En ce qui concerne Galiléo, il faudra que des politiques
industrielles délibérées soient organisées
en Europe afin de permettre aux industriels européens
susceptibles de développer les multiples applications
rentables du système de ne pas laisser les marchés
de celles-ci à leurs concurrents non-européens(1).
La
souveraineté spatiale européenne
Nous terminerons en soulevant un point d'une encore
plus grande importance. La souveraineté scientifique
et technologique européenne ne se joue pas seulement
dans les domaines de la fusion nucléaire et du positionnement
satellitaire. Il ne faut pas oublier les autres, ceux des
biotechnologies, des nanotechnologies, des infotechnologies,
des industries de l'intelligence et du savoir. Il
en est un plus essentiel encore, que nous évoquons
souvent, pour déplorer qu'il soit aussi peu
pris en considération par les gouvernements et les
opinions publiques, c'est celui de la présence
de l'Europe dans l'Espace, autrement dit de
la souveraineté spatiale européenne. Ce thème
inclut tous les volets de la politique spatiale, le scientifique,
le militaire, les vols habités, avec des étapes
à ne pas manquer, notamment pour l'industrie
européenne des lanceurs et des satellites. Galiléo
à cet égard ne pourra pas tenir lieu d'une
politique européenne globale (même si l'Europe
décide de s'affranchir des interdits américains
concernant des applications militaires de ce programme).
Il faudra faire beaucoup plus et le faire rapidement.
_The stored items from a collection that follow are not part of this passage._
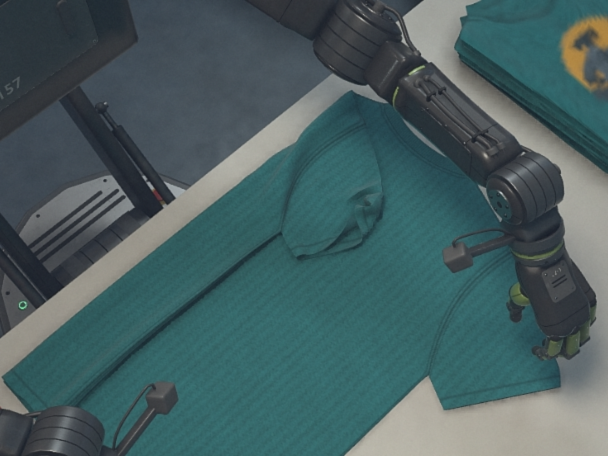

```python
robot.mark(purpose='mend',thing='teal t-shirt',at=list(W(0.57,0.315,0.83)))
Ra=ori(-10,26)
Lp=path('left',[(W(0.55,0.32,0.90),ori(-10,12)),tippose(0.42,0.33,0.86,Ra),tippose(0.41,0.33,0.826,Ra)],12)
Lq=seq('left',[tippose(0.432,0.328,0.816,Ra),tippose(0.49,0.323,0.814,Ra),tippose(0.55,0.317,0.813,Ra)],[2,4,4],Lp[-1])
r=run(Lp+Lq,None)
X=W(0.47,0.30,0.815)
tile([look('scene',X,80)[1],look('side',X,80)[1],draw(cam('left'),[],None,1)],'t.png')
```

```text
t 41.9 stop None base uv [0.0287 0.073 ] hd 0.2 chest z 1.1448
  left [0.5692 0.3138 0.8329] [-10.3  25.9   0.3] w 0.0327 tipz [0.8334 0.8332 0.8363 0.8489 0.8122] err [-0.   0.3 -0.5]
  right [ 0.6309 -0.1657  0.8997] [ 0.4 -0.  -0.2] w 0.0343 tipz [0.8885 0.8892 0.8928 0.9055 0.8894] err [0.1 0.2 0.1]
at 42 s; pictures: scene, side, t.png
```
Nous envisageons de nous rapprocher dans les mois qui viennent
des principaux défenseurs de ce thème au sein
de la communauté spatiale européenne. Nous
nous efforcerons notamment d'y consacrer un dossier
collectif et peut-être une manifestation publique
en 2006.
(1)
L'implantation du réacteur expérimental
Iter à Cadarache vise seulement à démontrer
la faisabilité scientifique et technique de la fusion
nucléaire appliquée à la production d'électricité.
Un certain nombre de physiciens doutent encore de cette faisabilité,
mais la question qui se pose aujourd'hui n'est pas là.
Elle est de savoir quelle part l'Europe prendra dans les recherches
et développements destinés à produire
un premier réacteur expérimental. Le Japon,
soutenu par son allié les Etats-Unis, a obtenu des
avantages qui peuvent paraître exorbitants, compte-tenu
de sa participation au projet, chiffrée à 10%
environ. En effet, la machine Ifmif (International Fusion
Materials Irradiation Facility) destinée à produire
des matériaux, encore aujourd'hui inexistants, capables
de résister aux neutrons rapides produit par la fusion,
sera implantée au Japon. De même ultérieurement
le premier réacteur de démonstration, entre
2020 et 2025, dit DEMO. Enfin le Japon compte bien prendre
une large part à la réalisation des outils robotisés
nécessaires aux développements du projet [voir
notre article du 30 janvier 2004 : "ITER
: un défi technologique pour la robotique de maintenance"].
Ceci est sans doute normal, vu le caractère international
du projet, mais il conviendra cependant que les pays européens
ne se dépossèdent pas du savoir-faire dans ces
différents domaines cruciaux. Des réalisations
en double seront sans doute nécessaires.